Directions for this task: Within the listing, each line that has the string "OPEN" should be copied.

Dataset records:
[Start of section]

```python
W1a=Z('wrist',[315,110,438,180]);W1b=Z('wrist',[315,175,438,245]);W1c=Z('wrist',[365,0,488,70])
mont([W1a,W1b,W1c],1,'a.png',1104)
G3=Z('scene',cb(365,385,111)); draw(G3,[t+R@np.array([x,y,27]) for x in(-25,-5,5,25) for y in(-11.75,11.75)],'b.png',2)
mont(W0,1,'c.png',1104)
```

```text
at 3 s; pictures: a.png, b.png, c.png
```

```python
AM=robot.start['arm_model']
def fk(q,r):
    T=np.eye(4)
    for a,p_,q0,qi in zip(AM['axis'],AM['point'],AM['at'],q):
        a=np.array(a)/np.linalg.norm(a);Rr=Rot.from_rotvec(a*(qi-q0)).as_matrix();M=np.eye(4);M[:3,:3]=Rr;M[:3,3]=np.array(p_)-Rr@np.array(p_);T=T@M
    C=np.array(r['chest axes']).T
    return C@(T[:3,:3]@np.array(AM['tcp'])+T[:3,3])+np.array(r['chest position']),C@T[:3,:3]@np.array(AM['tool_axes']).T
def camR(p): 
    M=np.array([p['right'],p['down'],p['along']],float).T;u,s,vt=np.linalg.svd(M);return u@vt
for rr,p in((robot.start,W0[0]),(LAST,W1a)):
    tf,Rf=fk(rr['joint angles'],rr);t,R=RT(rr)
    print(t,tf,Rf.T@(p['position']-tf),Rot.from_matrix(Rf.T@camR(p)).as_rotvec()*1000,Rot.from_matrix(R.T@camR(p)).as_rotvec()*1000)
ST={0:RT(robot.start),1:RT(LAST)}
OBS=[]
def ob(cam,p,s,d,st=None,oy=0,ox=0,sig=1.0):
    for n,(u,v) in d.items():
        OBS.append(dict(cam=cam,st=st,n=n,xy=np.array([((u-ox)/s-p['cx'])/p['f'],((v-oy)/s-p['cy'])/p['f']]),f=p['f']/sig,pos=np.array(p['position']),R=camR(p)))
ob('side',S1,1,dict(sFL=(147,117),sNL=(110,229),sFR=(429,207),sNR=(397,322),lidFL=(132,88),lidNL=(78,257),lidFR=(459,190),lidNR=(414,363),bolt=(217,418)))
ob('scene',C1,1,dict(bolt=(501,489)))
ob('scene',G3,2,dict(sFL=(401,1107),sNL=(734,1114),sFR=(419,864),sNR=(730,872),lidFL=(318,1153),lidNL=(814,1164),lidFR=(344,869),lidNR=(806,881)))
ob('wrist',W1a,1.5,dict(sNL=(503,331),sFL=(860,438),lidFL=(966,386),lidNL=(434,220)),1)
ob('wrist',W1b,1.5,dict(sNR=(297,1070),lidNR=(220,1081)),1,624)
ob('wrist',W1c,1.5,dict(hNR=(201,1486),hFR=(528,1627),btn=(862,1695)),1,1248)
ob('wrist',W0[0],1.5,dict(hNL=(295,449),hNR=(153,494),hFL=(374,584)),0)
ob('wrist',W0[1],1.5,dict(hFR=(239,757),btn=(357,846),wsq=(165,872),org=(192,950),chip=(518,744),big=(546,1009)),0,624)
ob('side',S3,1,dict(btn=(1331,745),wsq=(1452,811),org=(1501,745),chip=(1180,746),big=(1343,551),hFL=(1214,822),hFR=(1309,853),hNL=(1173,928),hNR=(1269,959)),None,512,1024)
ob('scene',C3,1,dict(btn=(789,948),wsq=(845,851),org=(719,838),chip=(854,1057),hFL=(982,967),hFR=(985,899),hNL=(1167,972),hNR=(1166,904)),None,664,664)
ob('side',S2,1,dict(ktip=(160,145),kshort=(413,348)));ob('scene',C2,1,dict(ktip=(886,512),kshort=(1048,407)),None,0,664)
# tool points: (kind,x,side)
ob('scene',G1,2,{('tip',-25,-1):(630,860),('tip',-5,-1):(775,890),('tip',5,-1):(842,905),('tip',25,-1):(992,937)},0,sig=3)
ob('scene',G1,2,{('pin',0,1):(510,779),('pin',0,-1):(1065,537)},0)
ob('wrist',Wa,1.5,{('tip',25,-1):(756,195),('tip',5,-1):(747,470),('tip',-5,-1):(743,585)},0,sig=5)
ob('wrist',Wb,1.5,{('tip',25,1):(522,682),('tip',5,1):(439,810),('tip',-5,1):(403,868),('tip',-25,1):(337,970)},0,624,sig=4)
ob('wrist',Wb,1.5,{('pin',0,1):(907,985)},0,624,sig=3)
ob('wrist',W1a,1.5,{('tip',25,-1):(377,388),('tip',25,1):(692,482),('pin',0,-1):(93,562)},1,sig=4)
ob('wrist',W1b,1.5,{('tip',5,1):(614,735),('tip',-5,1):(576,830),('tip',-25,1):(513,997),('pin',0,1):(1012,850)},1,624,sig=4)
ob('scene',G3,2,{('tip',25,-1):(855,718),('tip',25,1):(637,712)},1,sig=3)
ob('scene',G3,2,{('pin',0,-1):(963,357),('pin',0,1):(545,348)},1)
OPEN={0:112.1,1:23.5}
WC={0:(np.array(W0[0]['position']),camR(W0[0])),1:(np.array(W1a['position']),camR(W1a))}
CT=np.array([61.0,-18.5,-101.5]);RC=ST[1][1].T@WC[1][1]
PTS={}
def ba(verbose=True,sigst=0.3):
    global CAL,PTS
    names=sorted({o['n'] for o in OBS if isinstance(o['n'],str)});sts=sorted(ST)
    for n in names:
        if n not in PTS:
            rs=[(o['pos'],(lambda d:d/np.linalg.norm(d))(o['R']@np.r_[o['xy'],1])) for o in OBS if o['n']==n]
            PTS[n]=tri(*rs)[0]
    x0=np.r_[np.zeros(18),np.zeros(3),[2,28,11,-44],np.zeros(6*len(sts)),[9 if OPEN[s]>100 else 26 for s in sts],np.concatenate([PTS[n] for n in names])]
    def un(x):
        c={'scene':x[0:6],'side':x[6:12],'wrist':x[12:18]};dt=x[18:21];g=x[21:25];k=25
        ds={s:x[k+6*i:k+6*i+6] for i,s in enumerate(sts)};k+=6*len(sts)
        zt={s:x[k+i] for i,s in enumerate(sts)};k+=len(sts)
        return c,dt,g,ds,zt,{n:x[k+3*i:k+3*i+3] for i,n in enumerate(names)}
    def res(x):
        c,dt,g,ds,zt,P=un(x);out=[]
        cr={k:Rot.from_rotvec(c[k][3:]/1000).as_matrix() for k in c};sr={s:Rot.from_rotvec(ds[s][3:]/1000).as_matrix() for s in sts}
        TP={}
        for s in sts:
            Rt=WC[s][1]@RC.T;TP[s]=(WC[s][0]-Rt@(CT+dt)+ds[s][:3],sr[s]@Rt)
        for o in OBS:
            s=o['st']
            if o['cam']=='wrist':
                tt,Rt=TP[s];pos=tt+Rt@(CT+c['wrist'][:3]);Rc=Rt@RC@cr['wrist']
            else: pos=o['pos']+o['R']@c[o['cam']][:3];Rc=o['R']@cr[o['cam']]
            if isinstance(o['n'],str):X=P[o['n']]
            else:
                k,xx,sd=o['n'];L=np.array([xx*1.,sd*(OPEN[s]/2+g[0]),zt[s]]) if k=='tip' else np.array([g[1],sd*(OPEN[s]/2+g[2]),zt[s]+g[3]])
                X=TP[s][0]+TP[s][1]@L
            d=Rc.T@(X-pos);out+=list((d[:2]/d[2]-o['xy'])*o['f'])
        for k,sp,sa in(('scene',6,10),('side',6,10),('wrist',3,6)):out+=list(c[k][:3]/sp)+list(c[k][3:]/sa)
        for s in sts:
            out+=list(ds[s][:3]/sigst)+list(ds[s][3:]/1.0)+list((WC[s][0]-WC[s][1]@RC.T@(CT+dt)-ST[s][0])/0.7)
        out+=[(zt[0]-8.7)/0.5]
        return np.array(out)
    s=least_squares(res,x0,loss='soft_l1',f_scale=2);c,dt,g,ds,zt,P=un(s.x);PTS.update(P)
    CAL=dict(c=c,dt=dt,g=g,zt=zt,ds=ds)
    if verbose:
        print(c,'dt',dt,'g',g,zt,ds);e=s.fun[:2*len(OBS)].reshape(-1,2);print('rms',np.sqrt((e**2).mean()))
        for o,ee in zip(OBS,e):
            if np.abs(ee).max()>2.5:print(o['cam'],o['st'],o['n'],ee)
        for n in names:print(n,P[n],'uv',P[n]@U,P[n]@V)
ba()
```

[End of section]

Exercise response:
OPEN={0:112.1,1:23.5}
    x0=np.r_[np.zeros(18),np.zeros(3),[2,28,11,-44],np.zeros(6*len(sts)),[9 if OPEN[s]>100 else 26 for s in sts],np.concatenate([PTS[n] for n in names])]
                k,xx,sd=o['n'];L=np.array([xx*1.,sd*(OPEN[s]/2+g[0]),zt[s]]) if k=='tip' else np.array([g[1],sd*(OPEN[s]/2+g[2]),zt[s]+g[3]])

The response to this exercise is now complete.